Beyond a Feeling: Emotional Intelligence Is Not the Holy Grail of Assessment

By: Jonathan Dapra
Jun 21, 2024

Emotional intelligence (EI) is a term thrown around often, especially in professional development. We’re told that those with high EI are better leaders, better communicators, and, overall, more successful. But is there actual science behind the hype?

Assessment and development professionals such as myself are trained to be skeptical. We look for data, for rigorous research, and for evidence-based practices. When it comes to emotional intelligence, the evidence is surprisingly murky. Here is why many of us are hesitant to embrace EI as the be-all and end-all:

  1. Lack of a Clear Definition: No single, universally accepted definition of EI exists. Some view it as a personality trait (emotional maturity), others as a skill set, and still others as a combination. Most see it as a clinical construct: empathy.
  2. No Valid framework or reliable data: Popular EI assessments lack scientific rigor. They are based on speculation and conjecture, never once validated scientifically. Now, don’t get me wrong; people love themMuch like Dale Carnegie’s works, they’re pithy, feel relatable, and are very accessible (especially to newer managers and within the sales field).

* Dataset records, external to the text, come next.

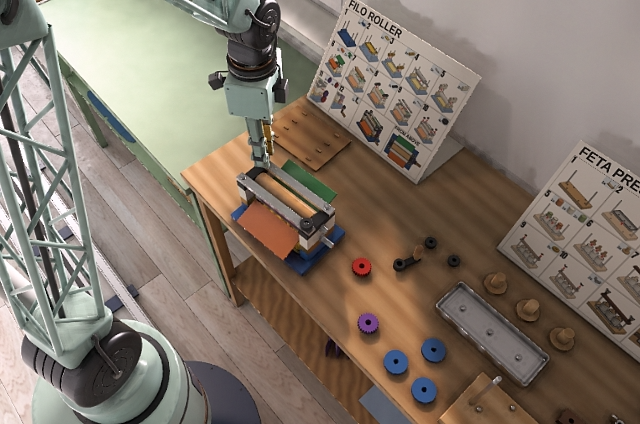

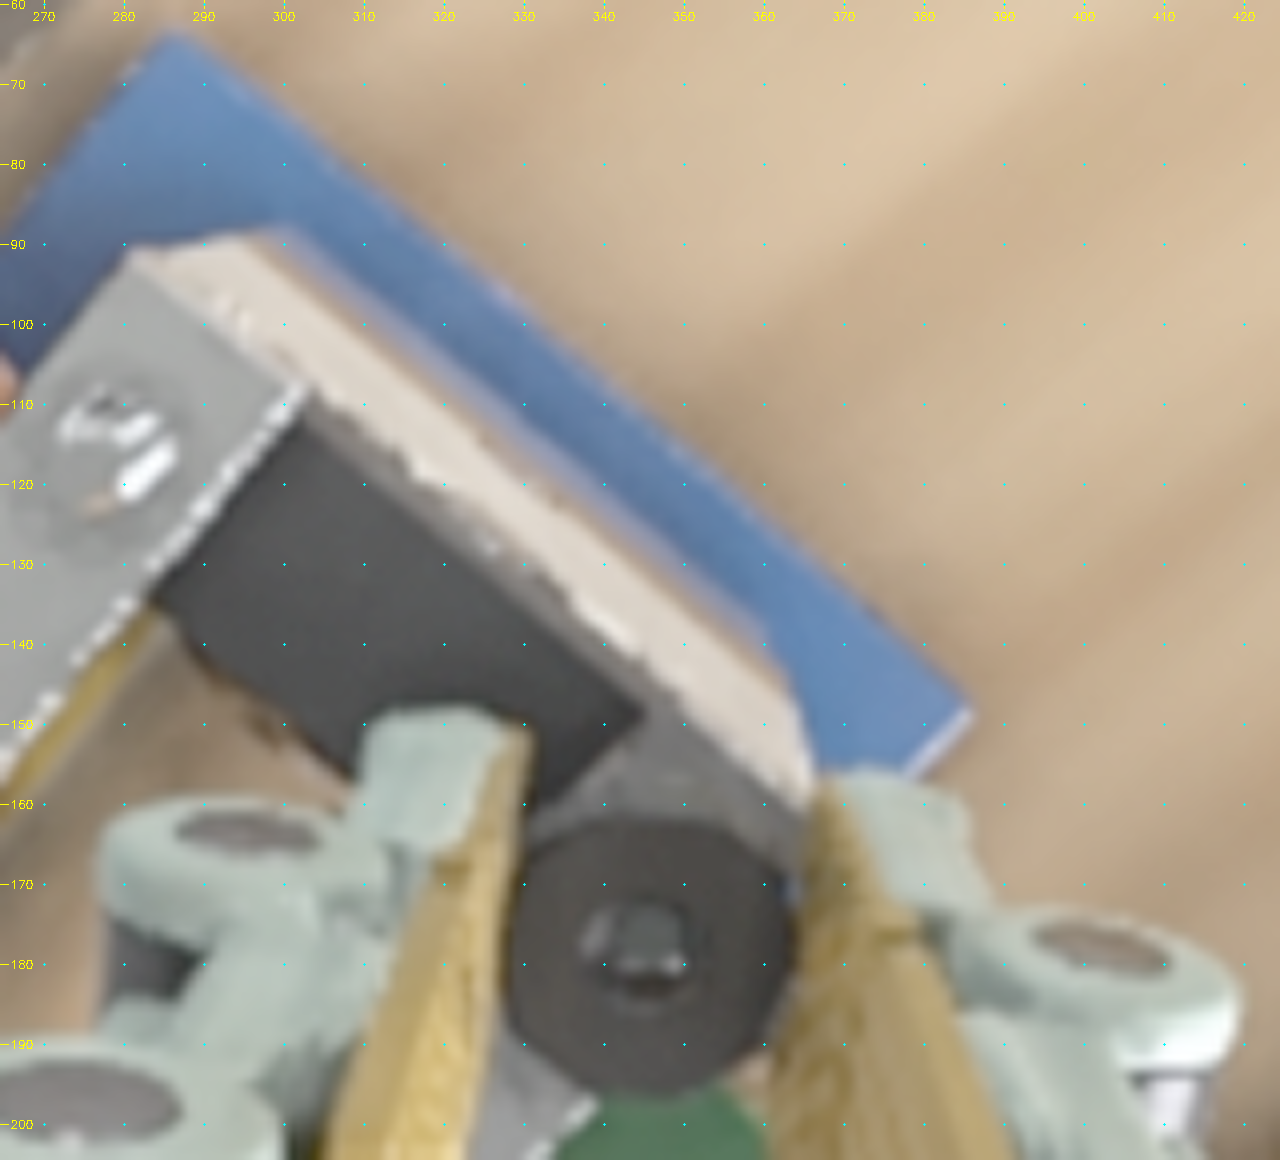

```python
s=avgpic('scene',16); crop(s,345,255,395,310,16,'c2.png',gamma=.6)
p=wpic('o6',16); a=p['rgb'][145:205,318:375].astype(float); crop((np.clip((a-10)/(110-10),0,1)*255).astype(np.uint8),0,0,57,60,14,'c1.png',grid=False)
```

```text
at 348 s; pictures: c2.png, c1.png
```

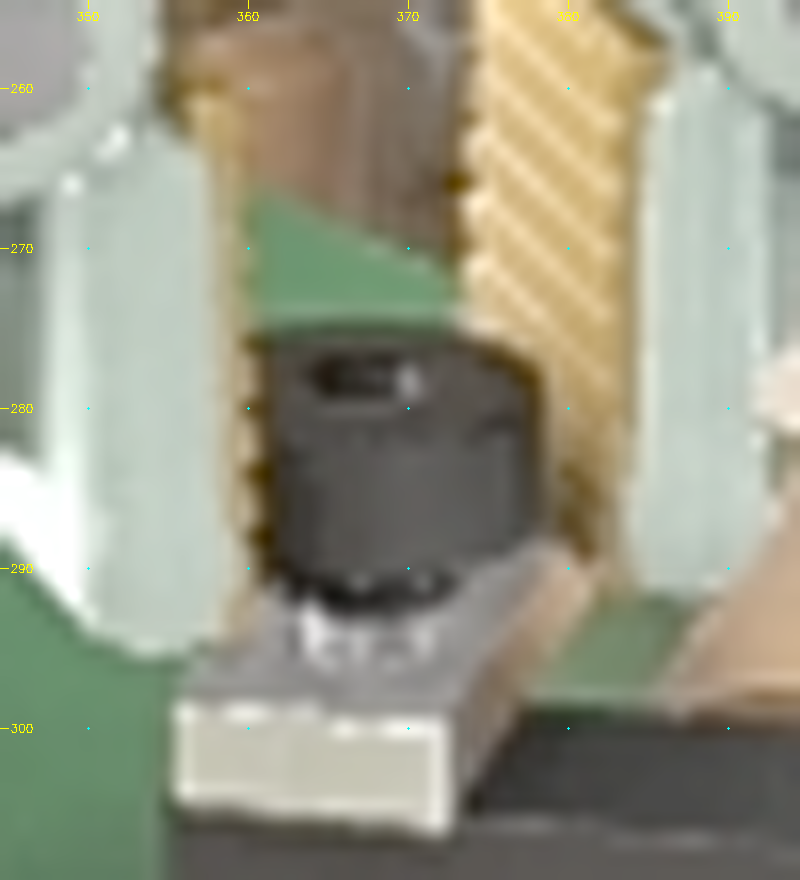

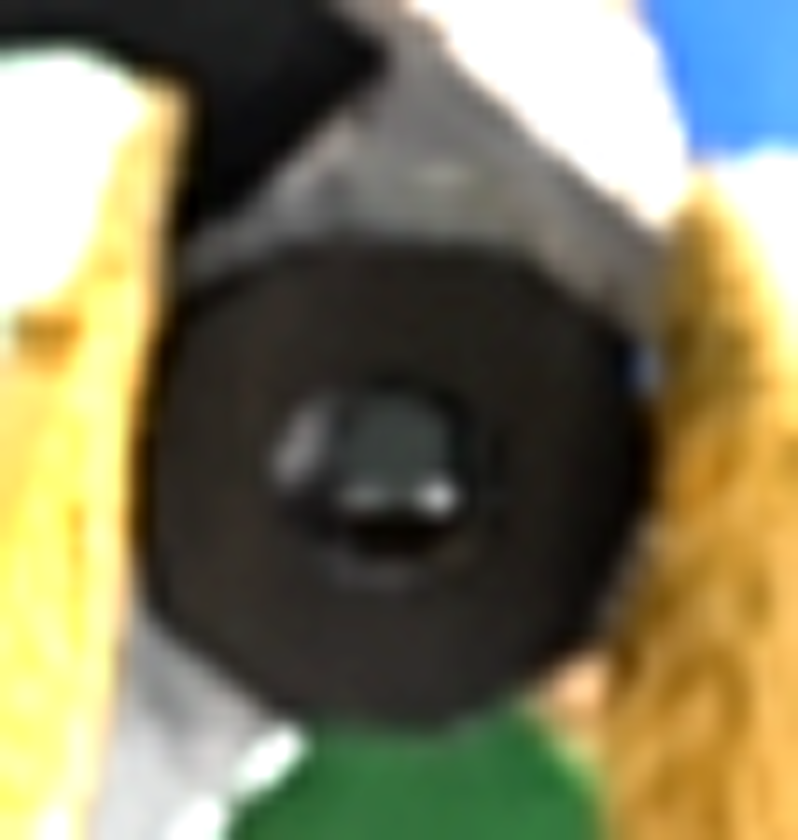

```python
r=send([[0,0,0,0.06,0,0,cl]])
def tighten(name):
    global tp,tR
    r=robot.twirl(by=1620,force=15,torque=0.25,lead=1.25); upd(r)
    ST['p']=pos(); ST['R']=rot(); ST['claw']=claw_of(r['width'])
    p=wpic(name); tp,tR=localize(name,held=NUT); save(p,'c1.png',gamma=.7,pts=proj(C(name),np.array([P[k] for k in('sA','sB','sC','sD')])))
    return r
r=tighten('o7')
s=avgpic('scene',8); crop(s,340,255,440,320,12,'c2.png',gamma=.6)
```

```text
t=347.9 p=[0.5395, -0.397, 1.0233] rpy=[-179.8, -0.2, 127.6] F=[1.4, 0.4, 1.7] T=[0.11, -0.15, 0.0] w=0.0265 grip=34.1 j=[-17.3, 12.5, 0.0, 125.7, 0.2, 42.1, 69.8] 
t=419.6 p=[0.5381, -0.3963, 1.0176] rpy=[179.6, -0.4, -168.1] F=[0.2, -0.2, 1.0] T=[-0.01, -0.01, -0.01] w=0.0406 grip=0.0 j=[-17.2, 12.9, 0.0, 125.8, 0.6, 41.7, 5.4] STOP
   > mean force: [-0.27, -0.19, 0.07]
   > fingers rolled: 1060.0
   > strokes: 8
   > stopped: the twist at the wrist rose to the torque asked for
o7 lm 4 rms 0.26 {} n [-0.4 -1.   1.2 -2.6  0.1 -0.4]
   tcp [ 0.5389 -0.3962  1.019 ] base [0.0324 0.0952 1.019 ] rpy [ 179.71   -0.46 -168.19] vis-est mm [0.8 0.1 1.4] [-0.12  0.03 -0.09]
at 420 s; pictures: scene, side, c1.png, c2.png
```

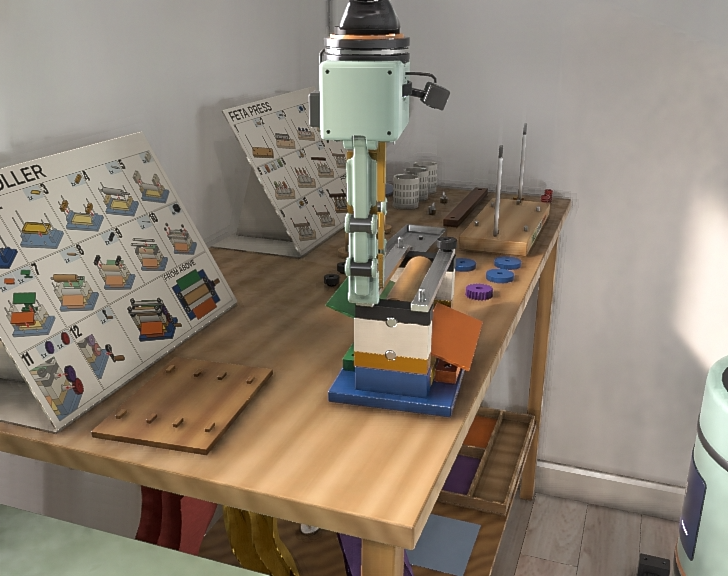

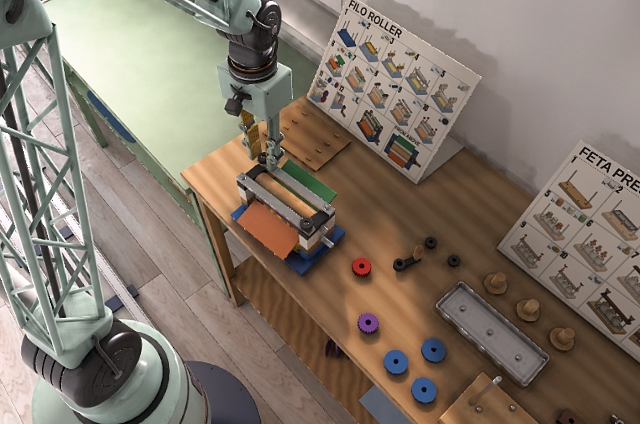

However, this is how EI has earned the nefarious pop psychology label. Just because you believe it doesn’t make it valuable or viable.
  3. It is not measurable: Assessment is about capturing data relating to one’s proficiency and prescribing development to strengthen capabilities. How do you reliably rate empathy? You cannot. EI advocates often rely on self-reporting, which is inherently subjective and prone to bias. People frequently overestimate their abilities or answer in a way they believe is socially desirable. The measures are not accurate.
  4. Intelligence is immutable–you cannot change it. You can call it semantics at the heart of it, but you are born with intelligence. You cannot readily change your IQ. This is why we no longer test IQ to assess talent performance; we know people have the motivation and capacity to strengthen their professional capabilities.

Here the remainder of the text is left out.